Melodi Manis Bius Penonton Ramayana TMII
JAKARTA – Lantunan lagu Bubuy Bulan dari alat musik angklung persembahan Komunitas Melodi Manis mengawali gelaran sendratari Ramayana episode Sinta Obong di panggung Candi Bentar Taman Mini Indonesia (TMII), Jakarta, Minggu (15/10/2017) malam.
Kepiawaan jari-jemari anggota komunitas tersebut mereka memainkan angklung memakau penonton yang hadir. Tak henti-henti tepuk tangan mengapresiasikan hiburan yang disajikan dalam balutan musik angklung dengan lagu-lagu daerah Indonesia.

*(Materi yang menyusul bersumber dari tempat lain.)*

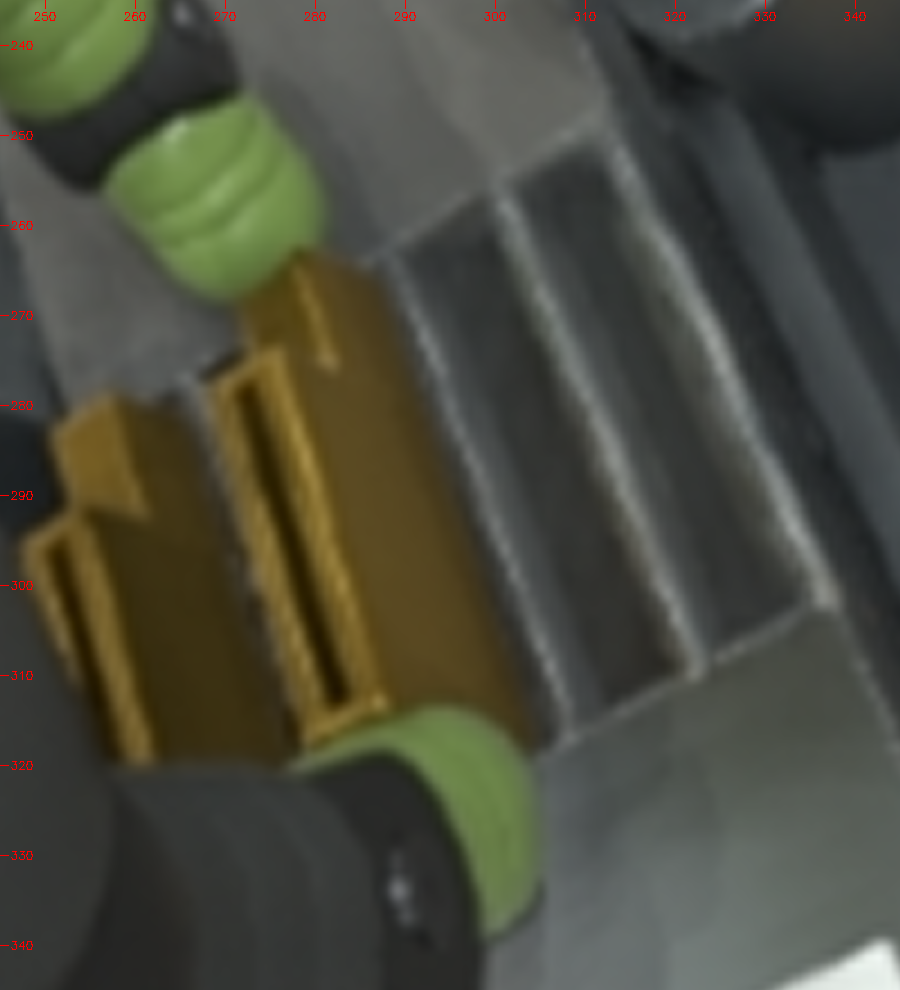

Usai Bubuy Bulan, lagu kedua Gambang Suling khas Jawa Tengah, dilanjutkan dengan Getuk mengisi ruang suara panggung. Bahkan tembang dangdut Memandangmu dan Lirikan Matamu mampu menghanyutkan hati penonton yang tak segan untuk mengapresiasi penampilan Komunitas Melodi Manis yang merpakan warga Jepang binaan dari Anjungan Jawa Barat TMII dengan tepuk tangan yang bergemuruh.
Salah satu anggota Melodi Manis Yukiko mengaku senang bisa tampil menghibur penonton panggung Sinta Obong. Menurutnya, musik angklung telah mengusik hatinya hingga akhirnya dia ikut gabung dengan Melodi Manis.
“Suara angklung itu membuat hati saya nyaman, dan tertarik untuk mempelajari. Awalnya sulit, tapi kini saya sudah bisa mainan musik angklung, senang sekali,” kata Yukiko kepada CendanaNews ditemui usai tampil.
Yukiko mengaku baru setahun berlatih angklung di anjungan Jawa Barat TMII. Dia mengaku saat pulang ke Jepang, kerap memperkenalkan seni budaya angklung ini kepada teman-teman.
“Di Jepang, saya juga suka tampil bersama mantan komunitas Melodi Manis yang ada di sana. Pastinya saya ingin perkenalkan budaya angklung Indonesia ini,” ungkap Yukiko.
Anggota Melodi Manis lainnya Yoshiko menyebut, sudah dua tahun berlatih angklung di TMII. “Saya senang, saat memainkan musik angklung terasa hati saya Indonesia banget. Saya tertarik dan ingin turut melestarikan angklung ini,” tandasnya.

Pelatih Melodi Manis Budi Abdulrahman mengatakan, mereka sudah sering tampil tidak hanya di TMII, tapi juga di Bandung, dan acara lainnya. Di anjungan Jawa Barat TMII, para warga Jepang tersebut berlatih tanpa lelah. “Mau tampil atau tidak tampil, mereka rajin latihan tidak pernah absen. Jadi, saat akan tampil dadakan seperti malam ini saja, mereka sudah siap,” ungkap Budi.
Budi merasa bangga kesenian angklung Jawa Barat disenangi warga Jepang. Mereka mempelajarinya dengan rutin latihan setiap Selasa dan Jumat di Anjungan Jawa Barat TMII, dari pukul 09.00-11.30 WIB.
“Saat pulang ke Jepang, mereka juga suka tampil bermain angklung. Katanya ingin memperkenalkan pada warga Jepang bahwa musik angklung ini bagus,” ujar Budi.
Demikian juga Direktur Budaya TMII, Sulistio Tirtokusomo merasa bangga melihat warga Jepang yang tampil memakau memainkan musik angklung. “Angklung ini budaya bangsa yang harus terus dilestarikan.Saya bangga ya, warga Jepang yang tinggal di Indonesia begitu antusias belajar musik angklung ini hingga tampil maksimal, menghibur sekali,” kata Sulistio.
Sulistio berharap generasi muda tersentuh hatinya untuk turut serta melestarikan budaya bangsa, salah satunya angklung ini.